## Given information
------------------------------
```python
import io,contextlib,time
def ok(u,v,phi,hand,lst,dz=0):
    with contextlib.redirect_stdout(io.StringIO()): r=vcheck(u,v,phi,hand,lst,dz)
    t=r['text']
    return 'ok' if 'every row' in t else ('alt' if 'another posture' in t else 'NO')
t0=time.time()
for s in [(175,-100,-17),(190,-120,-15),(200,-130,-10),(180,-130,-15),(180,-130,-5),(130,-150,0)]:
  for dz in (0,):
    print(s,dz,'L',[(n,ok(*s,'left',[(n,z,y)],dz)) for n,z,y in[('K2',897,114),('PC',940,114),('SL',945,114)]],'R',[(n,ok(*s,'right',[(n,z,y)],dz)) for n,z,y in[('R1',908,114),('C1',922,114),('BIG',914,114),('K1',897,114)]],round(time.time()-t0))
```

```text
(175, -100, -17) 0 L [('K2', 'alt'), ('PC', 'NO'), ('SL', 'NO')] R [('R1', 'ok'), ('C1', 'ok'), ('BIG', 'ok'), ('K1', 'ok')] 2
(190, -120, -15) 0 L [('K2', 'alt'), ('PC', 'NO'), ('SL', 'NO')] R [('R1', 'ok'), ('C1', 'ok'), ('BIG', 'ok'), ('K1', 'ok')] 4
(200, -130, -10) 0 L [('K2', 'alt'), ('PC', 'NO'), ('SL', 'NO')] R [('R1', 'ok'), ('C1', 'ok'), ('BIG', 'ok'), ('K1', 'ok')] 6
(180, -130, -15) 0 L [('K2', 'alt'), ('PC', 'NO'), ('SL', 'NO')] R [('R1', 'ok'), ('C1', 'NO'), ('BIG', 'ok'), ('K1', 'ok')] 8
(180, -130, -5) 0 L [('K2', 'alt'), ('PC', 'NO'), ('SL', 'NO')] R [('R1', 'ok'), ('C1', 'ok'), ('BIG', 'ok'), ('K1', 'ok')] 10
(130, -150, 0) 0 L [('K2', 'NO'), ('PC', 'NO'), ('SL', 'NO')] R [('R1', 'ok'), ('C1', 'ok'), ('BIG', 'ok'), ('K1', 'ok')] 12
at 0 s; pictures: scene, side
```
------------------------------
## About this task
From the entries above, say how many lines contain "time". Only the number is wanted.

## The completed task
3